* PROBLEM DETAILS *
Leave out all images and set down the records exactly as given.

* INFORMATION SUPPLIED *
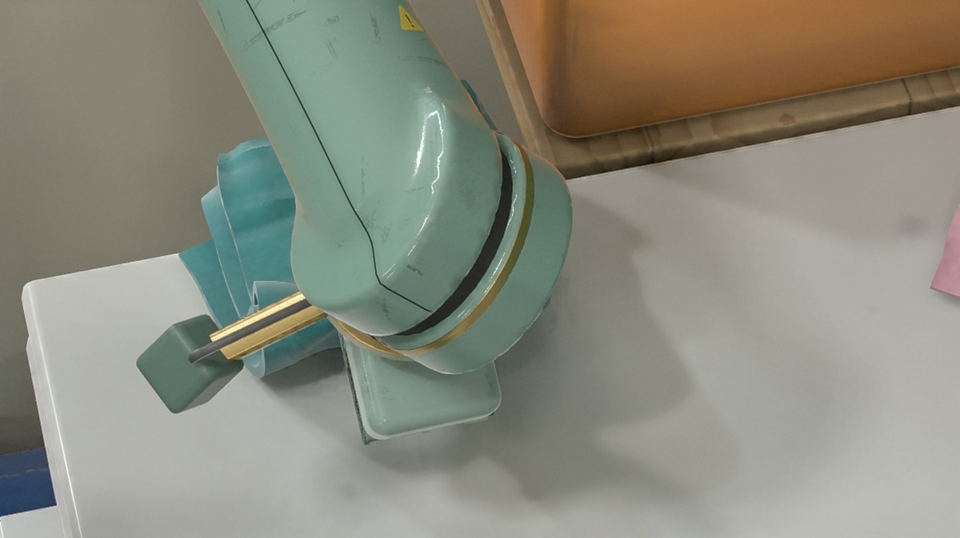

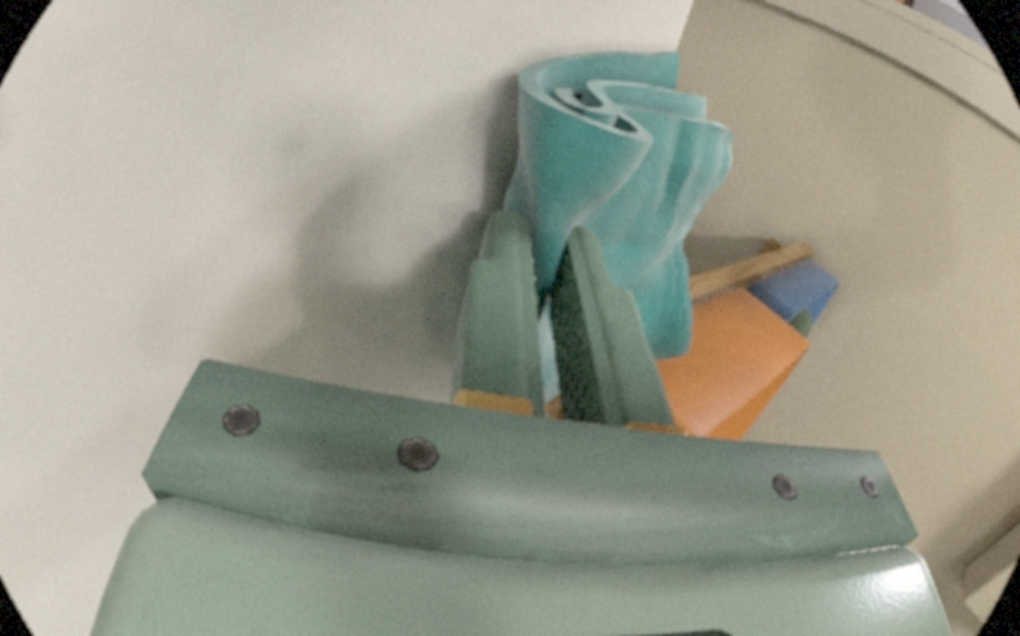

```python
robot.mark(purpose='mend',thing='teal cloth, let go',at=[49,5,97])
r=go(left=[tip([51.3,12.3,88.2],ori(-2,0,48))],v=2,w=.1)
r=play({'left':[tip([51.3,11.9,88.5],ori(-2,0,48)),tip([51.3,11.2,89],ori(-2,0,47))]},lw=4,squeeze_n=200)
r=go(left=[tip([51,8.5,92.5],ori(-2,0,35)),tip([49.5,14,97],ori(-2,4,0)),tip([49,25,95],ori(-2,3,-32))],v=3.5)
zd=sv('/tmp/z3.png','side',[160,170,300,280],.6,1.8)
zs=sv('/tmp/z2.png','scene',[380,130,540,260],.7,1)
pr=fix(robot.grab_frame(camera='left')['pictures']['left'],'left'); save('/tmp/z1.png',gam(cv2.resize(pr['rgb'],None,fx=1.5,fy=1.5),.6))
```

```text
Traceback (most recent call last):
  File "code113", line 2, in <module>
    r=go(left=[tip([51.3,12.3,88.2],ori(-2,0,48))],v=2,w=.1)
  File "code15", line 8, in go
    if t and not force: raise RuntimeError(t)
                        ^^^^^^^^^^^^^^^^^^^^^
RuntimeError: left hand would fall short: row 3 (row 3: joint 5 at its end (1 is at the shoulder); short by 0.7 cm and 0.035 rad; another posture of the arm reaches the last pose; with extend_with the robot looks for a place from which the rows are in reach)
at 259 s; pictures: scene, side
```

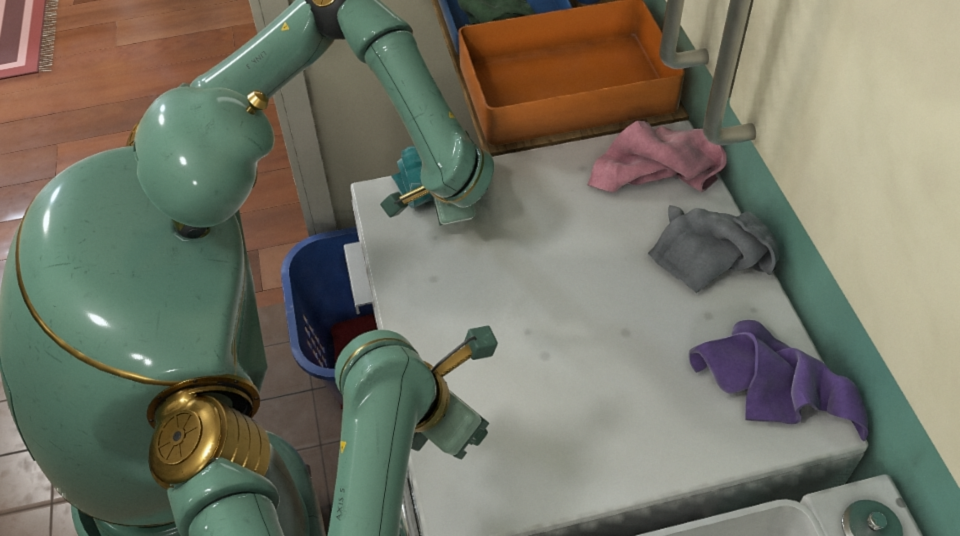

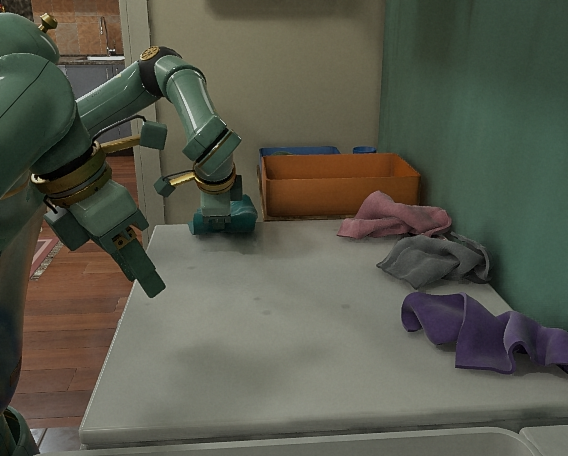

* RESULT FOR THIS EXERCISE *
```python
robot.mark(purpose='mend',thing='teal cloth, let go',at=[49,5,97])
r=go(left=[tip([51.3,12.3,88.2],ori(-2,0,48))],v=2,w=.1)
r=play({'left':[tip([51.3,11.9,88.5],ori(-2,0,48)),tip([51.3,11.2,89],ori(-2,0,47))]},lw=4,squeeze_n=200)
r=go(left=[tip([51,8.5,92.5],ori(-2,0,35)),tip([49.5,14,97],ori(-2,4,0)),tip([49,25,95],ori(-2,3,-32))],v=3.5)
zd=sv('/tmp/z3.png','side',[160,170,300,280],.6,1.8)
zs=sv('/tmp/z2.png','scene',[380,130,540,260],.7,1)
pr=fix(robot.grab_frame(camera='left')['pictures']['left'],'left'); save('/tmp/z1.png',gam(cv2.resize(pr['rgb'],None,fx=1.5,fy=1.5),.6))
```

```text
Traceback (most recent call last):
  File "code113", line 2, in <module>
    r=go(left=[tip([51.3,12.3,88.2],ori(-2,0,48))],v=2,w=.1)
  File "code15", line 8, in go
    if t and not force: raise RuntimeError(t)
                        ^^^^^^^^^^^^^^^^^^^^^
RuntimeError: left hand would fall short: row 3 (row 3: joint 5 at its end (1 is at the shoulder); short by 0.7 cm and 0.035 rad; another posture of the arm reaches the last pose; with extend_with the robot looks for a place from which the rows are in reach)
at 259 s; pictures: scene, side
```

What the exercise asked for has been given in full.